When I began my journey in faith with some earnestness, I looked to the heroes of the faith...my pastor, or that other pastor, or anybody out there who had some degree of Christian success for some insight in how to be Christian, mainly develop my spirituality.

I could see where others had not put much work on it who were close to me and I would look across to find folks and listen to them. In books that spoke of their ideals, they would provide rules and somesuch. I would follow the patterns and then...after awhile find myself outside of the pattern. Then I would feel guilty, I am not a good enough Christian...yada yada. It was a great way to be self defeated.

A few years ago, I began picking up Thomas Merton's journals. Merton was a monk in Kentucky. I began reading his journals and learning that this spiritual giant was not really that tall. He struggled with his faith and life in a monastery. He had issues with his Abbot. I then began reading some of the old masters, Augustine, Luther, and Julian. They had struggles as well. They also taught me a valuable lesson, quit comparing yourself to others. Does it matter who is holier than....?

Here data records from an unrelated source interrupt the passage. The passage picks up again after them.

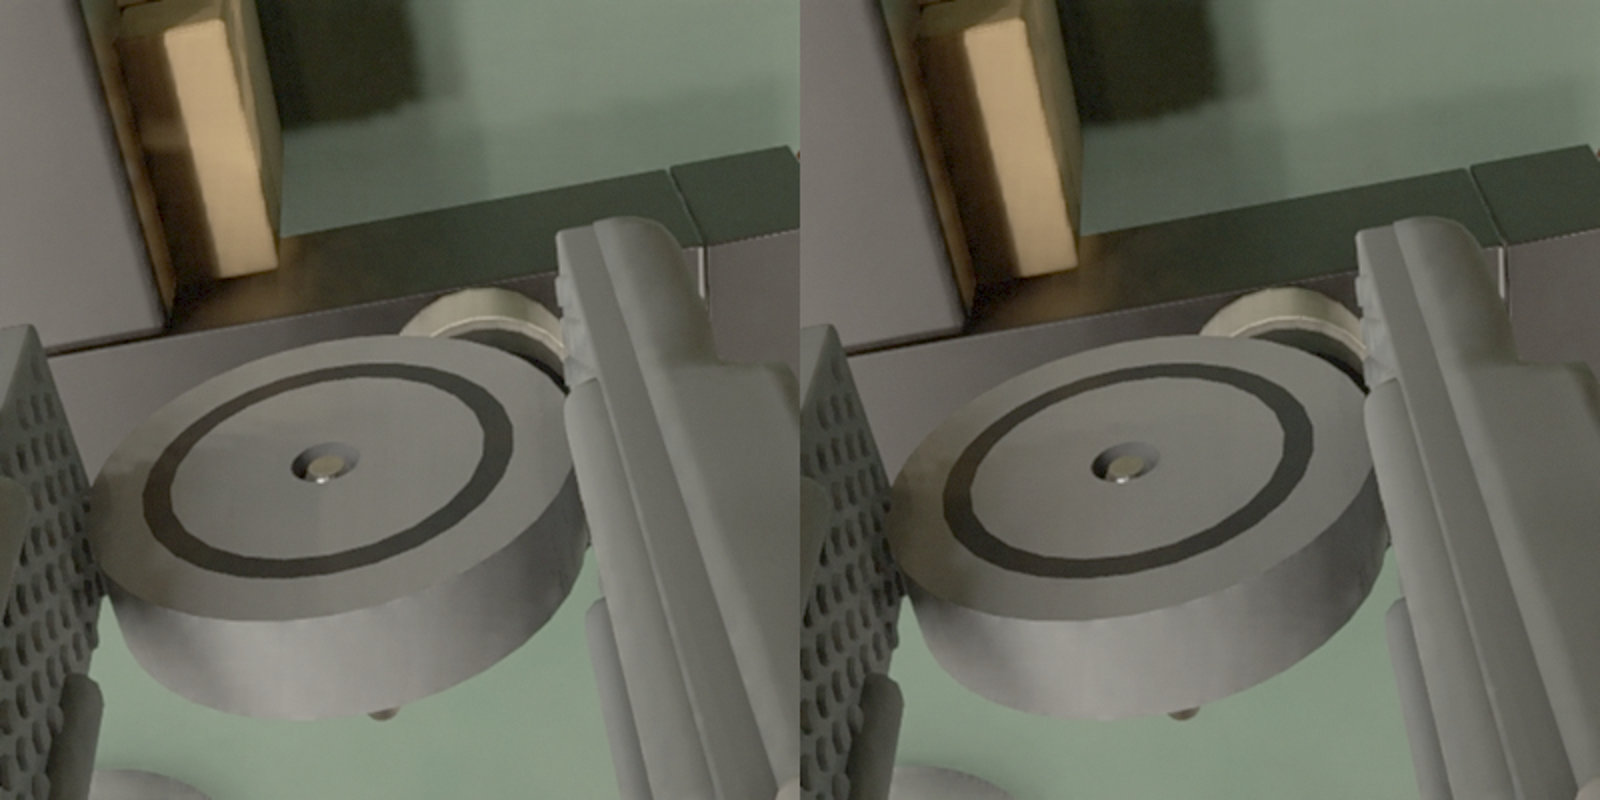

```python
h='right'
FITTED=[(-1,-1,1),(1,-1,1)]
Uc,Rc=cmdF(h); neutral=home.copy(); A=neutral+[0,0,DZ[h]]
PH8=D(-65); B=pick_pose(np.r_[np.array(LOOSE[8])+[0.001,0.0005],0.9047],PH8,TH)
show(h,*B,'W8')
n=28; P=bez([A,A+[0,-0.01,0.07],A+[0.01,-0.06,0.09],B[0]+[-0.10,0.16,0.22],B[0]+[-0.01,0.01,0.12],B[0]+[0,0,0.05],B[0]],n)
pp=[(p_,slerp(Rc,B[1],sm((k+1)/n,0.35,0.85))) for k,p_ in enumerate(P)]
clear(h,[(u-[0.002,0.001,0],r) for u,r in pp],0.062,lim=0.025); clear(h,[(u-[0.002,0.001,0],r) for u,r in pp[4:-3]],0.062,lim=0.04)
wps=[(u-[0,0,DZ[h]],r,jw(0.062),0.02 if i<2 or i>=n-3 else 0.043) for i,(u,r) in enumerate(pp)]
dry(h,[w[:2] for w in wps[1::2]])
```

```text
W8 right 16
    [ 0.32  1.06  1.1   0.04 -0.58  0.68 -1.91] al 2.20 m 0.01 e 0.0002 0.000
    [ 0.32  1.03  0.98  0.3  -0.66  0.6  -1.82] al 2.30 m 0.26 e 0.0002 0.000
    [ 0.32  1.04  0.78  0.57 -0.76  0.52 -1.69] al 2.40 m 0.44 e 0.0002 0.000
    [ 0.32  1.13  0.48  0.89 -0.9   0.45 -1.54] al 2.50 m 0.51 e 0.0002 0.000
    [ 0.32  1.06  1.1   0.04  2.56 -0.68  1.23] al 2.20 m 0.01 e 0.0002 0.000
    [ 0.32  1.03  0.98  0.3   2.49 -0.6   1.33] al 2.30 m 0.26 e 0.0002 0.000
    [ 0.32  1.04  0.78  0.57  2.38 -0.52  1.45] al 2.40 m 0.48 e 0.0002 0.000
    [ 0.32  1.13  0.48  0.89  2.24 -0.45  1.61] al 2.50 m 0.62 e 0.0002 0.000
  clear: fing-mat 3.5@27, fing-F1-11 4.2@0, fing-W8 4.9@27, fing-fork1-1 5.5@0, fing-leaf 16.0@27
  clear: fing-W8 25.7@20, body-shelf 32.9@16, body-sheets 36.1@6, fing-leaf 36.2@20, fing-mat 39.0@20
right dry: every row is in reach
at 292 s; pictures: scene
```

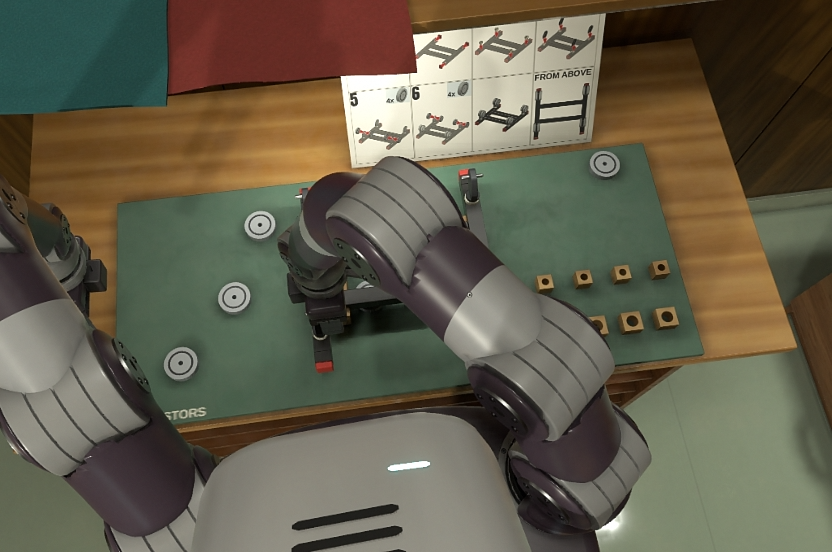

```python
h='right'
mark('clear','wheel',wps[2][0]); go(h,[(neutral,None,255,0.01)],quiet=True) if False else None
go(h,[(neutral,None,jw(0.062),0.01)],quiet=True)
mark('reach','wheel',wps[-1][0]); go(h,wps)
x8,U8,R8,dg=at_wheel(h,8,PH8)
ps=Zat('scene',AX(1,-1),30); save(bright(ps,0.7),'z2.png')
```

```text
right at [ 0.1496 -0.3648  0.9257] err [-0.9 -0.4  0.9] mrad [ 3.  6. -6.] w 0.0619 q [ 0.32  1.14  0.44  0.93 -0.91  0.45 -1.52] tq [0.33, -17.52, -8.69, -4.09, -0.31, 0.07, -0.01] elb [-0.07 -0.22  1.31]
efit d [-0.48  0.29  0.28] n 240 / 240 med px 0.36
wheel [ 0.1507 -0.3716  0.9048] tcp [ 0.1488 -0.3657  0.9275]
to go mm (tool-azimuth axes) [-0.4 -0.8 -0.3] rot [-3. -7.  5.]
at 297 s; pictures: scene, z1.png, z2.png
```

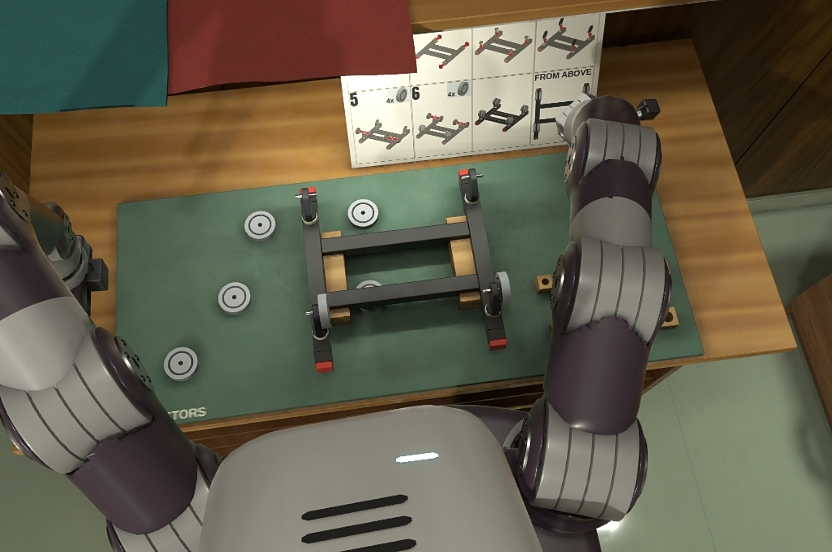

So, I became at ease in those moments of dryness in my life. When I had a dark night of the soul. I began to realize that these moments were a natural part of spiritual growth. There will be moments when prayer will be easy and when it will not. There will be moments when I want to be confronted by God and there will be times when I do not want to encounter the divine. None of this makes me less in the eyes of my savior. It makes me more human, more dependent upon the love of God.

So, I thank the folks who released Merton's personal journals, because without those deep insights from a sojourner on the way, I might still think that I have to be perfect in my faith.